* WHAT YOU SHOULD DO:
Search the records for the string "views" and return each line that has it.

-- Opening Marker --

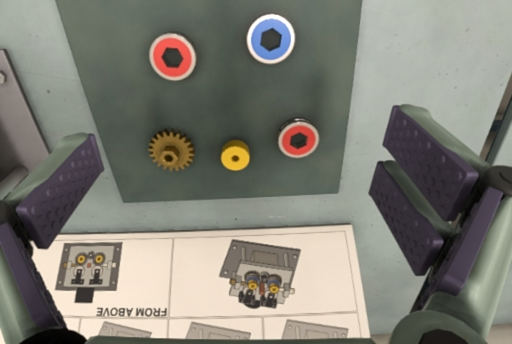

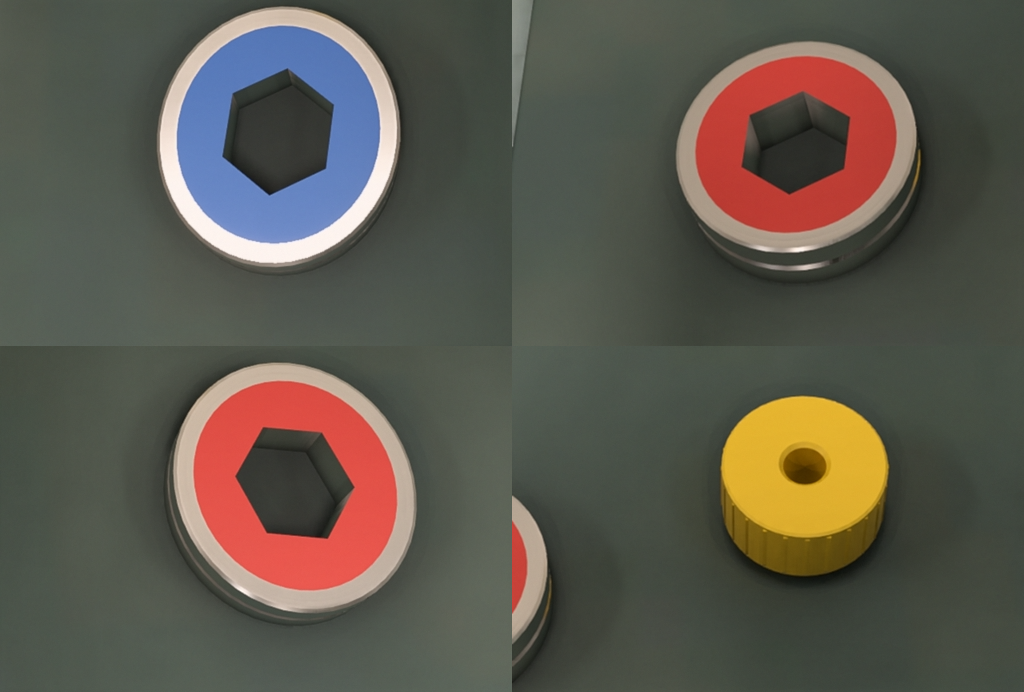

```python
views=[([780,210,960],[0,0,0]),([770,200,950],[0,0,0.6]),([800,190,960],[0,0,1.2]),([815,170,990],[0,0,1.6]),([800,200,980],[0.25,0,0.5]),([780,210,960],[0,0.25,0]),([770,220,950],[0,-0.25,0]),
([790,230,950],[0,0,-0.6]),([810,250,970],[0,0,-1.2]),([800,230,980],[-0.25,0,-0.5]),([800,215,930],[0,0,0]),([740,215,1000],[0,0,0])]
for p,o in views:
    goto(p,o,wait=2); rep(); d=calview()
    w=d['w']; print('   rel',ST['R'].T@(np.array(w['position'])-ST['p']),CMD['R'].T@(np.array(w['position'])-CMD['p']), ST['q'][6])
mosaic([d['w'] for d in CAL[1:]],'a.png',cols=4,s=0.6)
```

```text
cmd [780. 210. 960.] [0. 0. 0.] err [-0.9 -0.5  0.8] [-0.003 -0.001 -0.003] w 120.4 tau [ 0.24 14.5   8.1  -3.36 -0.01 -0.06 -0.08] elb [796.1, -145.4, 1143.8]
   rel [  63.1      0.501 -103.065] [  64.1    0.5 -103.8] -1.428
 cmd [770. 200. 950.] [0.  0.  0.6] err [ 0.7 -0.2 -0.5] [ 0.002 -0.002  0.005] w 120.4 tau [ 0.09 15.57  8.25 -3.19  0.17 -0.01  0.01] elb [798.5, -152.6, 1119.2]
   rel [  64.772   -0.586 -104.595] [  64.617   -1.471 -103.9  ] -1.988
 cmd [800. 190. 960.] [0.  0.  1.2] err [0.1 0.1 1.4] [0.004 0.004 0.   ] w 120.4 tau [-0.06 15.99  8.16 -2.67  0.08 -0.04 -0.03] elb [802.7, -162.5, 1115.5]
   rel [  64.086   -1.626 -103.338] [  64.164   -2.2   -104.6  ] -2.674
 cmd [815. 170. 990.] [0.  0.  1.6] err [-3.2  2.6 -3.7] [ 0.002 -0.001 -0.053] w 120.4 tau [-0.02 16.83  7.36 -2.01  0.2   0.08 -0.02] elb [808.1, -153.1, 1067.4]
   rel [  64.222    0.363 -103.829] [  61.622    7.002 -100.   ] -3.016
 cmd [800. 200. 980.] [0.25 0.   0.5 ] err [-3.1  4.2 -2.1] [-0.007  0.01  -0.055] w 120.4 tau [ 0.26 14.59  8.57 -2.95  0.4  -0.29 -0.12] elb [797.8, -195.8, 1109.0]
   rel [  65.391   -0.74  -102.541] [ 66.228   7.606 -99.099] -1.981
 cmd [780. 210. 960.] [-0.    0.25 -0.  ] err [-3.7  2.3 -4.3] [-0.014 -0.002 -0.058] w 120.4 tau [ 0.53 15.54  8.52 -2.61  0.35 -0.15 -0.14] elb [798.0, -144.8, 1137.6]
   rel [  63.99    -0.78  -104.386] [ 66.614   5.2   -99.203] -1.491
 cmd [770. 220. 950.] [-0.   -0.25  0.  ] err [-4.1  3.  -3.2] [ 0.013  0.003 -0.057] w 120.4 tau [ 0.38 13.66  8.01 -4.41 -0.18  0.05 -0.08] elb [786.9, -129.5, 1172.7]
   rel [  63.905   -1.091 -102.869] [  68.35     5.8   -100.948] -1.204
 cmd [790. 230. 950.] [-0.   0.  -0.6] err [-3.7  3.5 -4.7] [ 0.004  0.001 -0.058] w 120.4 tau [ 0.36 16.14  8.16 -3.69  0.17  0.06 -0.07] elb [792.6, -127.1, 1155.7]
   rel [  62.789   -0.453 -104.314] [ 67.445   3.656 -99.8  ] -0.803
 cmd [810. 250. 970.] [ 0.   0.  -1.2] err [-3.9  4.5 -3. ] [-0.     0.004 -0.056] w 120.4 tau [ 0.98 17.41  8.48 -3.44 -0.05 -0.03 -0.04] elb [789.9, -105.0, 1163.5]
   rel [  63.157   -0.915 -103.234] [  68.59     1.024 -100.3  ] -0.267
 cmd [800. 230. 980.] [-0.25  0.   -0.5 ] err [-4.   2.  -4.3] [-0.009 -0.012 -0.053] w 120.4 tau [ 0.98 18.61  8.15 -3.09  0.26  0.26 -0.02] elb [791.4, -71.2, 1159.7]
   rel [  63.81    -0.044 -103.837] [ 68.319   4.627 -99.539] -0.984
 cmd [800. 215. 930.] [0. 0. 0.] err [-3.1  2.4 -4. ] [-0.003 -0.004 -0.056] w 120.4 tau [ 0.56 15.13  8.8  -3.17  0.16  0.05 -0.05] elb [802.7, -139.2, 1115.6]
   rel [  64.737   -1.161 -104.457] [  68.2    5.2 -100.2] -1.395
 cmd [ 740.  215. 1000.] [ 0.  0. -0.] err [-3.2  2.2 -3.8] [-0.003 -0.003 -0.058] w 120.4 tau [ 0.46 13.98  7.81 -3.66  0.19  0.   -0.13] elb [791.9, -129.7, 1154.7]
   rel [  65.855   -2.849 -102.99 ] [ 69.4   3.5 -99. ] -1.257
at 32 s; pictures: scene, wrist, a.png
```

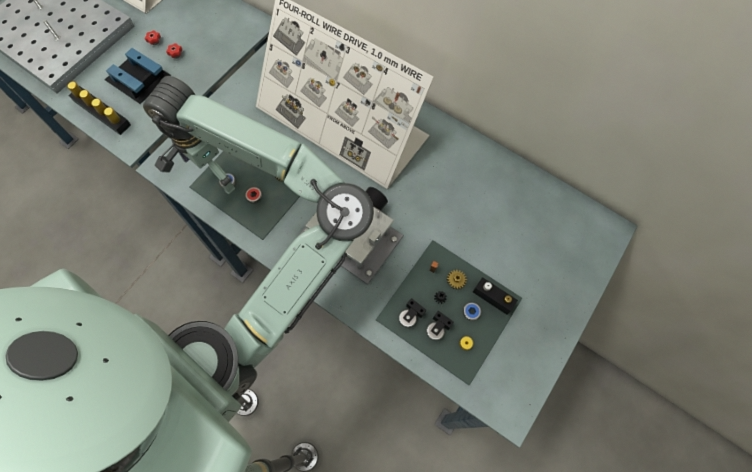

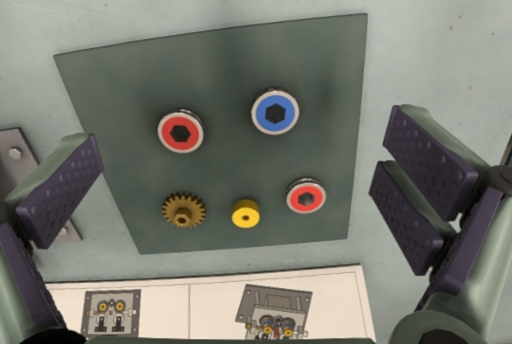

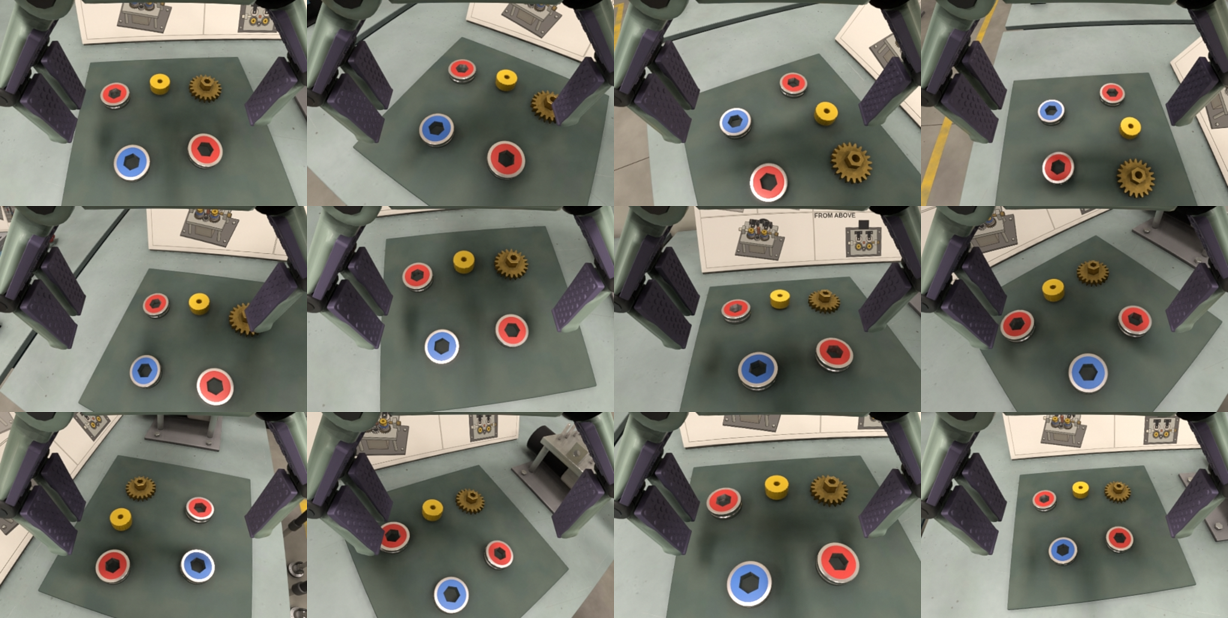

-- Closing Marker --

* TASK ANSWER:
views=[([780,210,960],[0,0,0]),([770,200,950],[0,0,0.6]),([800,190,960],[0,0,1.2]),([815,170,990],[0,0,1.6]),([800,200,980],[0.25,0,0.5]),([780,210,960],[0,0.25,0]),([770,220,950],[0,-0.25,0]),
for p,o in views:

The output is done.